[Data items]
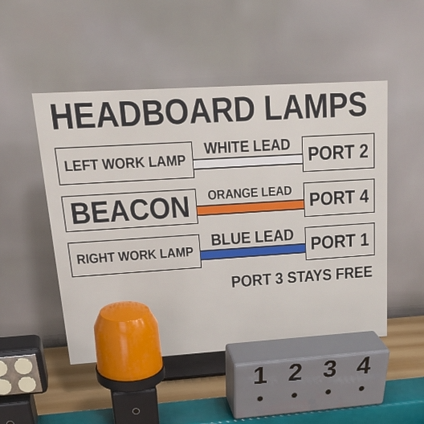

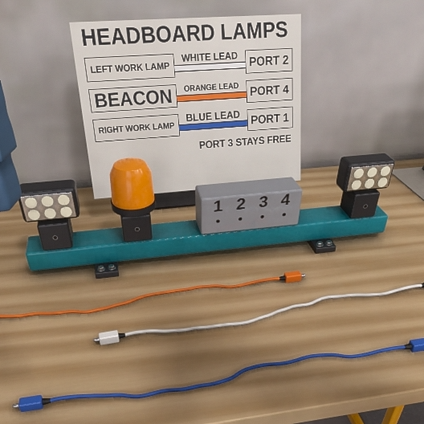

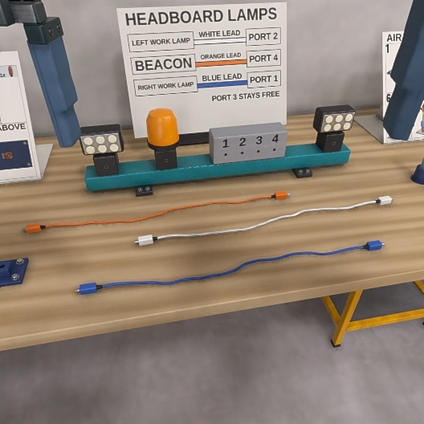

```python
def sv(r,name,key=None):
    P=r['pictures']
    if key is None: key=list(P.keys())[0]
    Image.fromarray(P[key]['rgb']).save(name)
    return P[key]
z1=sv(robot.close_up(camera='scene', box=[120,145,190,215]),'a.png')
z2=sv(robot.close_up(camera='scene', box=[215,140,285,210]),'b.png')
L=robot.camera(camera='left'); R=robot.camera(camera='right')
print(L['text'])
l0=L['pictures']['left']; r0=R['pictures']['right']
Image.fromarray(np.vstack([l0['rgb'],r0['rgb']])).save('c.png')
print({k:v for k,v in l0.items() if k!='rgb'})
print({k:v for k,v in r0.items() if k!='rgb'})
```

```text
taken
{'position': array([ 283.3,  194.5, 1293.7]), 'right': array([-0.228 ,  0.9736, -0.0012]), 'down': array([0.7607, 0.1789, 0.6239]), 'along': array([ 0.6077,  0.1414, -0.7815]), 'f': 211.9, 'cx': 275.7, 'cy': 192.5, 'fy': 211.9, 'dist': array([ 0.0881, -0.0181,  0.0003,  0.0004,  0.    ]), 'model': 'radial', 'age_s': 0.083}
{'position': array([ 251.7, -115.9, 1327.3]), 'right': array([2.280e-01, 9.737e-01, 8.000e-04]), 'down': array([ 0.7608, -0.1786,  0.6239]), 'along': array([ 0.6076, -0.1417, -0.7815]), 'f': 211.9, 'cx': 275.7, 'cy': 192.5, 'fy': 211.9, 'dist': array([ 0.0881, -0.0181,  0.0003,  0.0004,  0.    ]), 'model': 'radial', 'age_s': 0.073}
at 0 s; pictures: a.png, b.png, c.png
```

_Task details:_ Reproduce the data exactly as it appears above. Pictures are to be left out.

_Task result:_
```python
def sv(r,name,key=None):
    P=r['pictures']
    if key is None: key=list(P.keys())[0]
    Image.fromarray(P[key]['rgb']).save(name)
    return P[key]
z1=sv(robot.close_up(camera='scene', box=[120,145,190,215]),'a.png')
z2=sv(robot.close_up(camera='scene', box=[215,140,285,210]),'b.png')
L=robot.camera(camera='left'); R=robot.camera(camera='right')
print(L['text'])
l0=L['pictures']['left']; r0=R['pictures']['right']
Image.fromarray(np.vstack([l0['rgb'],r0['rgb']])).save('c.png')
print({k:v for k,v in l0.items() if k!='rgb'})
print({k:v for k,v in r0.items() if k!='rgb'})
```

```text
taken
{'position': array([ 283.3,  194.5, 1293.7]), 'right': array([-0.228 ,  0.9736, -0.0012]), 'down': array([0.7607, 0.1789, 0.6239]), 'along': array([ 0.6077,  0.1414, -0.7815]), 'f': 211.9, 'cx': 275.7, 'cy': 192.5, 'fy': 211.9, 'dist': array([ 0.0881, -0.0181,  0.0003,  0.0004,  0.    ]), 'model': 'radial', 'age_s': 0.083}
{'position': array([ 251.7, -115.9, 1327.3]), 'right': array([2.280e-01, 9.737e-01, 8.000e-04]), 'down': array([ 0.7608, -0.1786,  0.6239]), 'along': array([ 0.6076, -0.1417, -0.7815]), 'f': 211.9, 'cx': 275.7, 'cy': 192.5, 'fy': 211.9, 'dist': array([ 0.0881, -0.0181,  0.0003,  0.0004,  0.    ]), 'model': 'radial', 'age_s': 0.073}
at 0 s; pictures: a.png, b.png, c.png
```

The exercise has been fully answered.